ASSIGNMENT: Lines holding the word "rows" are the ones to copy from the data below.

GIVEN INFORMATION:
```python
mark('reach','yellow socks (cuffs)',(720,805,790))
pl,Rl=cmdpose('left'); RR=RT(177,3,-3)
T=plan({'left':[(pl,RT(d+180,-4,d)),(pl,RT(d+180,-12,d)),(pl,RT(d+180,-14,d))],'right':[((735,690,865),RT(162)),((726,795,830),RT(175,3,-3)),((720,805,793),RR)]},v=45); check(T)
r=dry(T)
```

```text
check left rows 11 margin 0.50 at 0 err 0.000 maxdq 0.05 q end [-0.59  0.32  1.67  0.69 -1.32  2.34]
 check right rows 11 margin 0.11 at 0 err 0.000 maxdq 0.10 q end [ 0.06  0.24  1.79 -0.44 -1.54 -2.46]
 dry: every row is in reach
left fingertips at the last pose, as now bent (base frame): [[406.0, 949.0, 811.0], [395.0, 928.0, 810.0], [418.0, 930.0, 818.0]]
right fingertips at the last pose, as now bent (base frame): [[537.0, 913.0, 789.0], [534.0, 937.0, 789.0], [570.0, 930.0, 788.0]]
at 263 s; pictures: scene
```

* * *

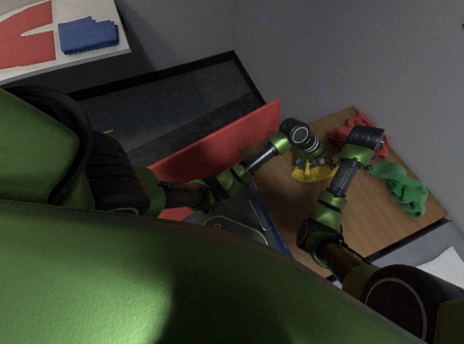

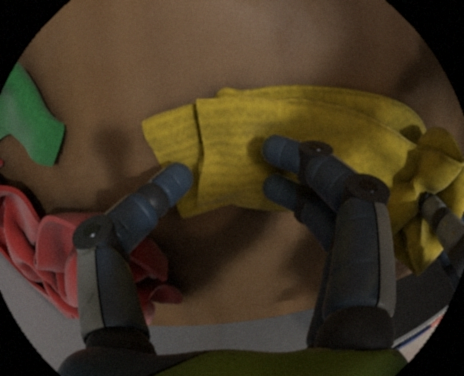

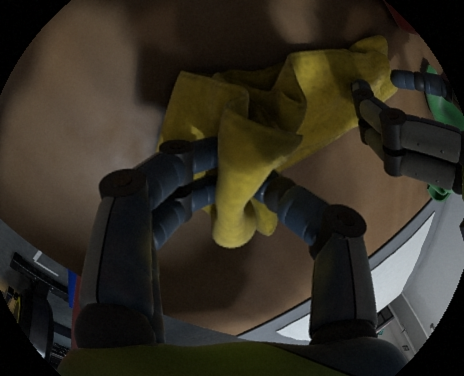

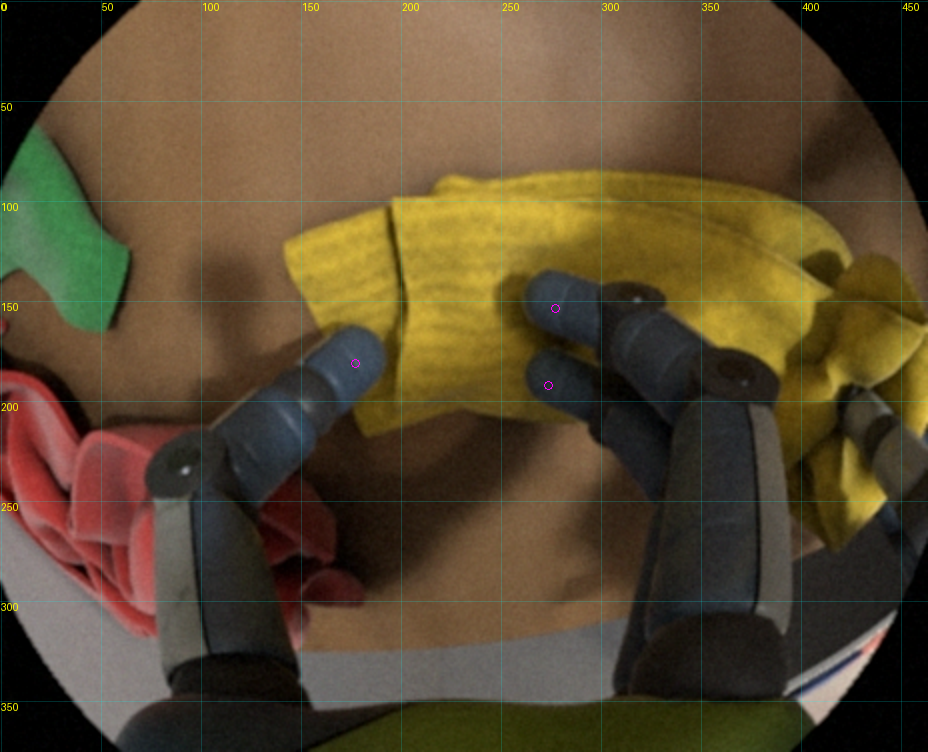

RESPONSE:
check left rows 11 margin 0.50 at 0 err 0.000 maxdq 0.05 q end [-0.59  0.32  1.67  0.69 -1.32  2.34]
 check right rows 11 margin 0.11 at 0 err 0.000 maxdq 0.10 q end [ 0.06  0.24  1.79 -0.44 -1.54 -2.46]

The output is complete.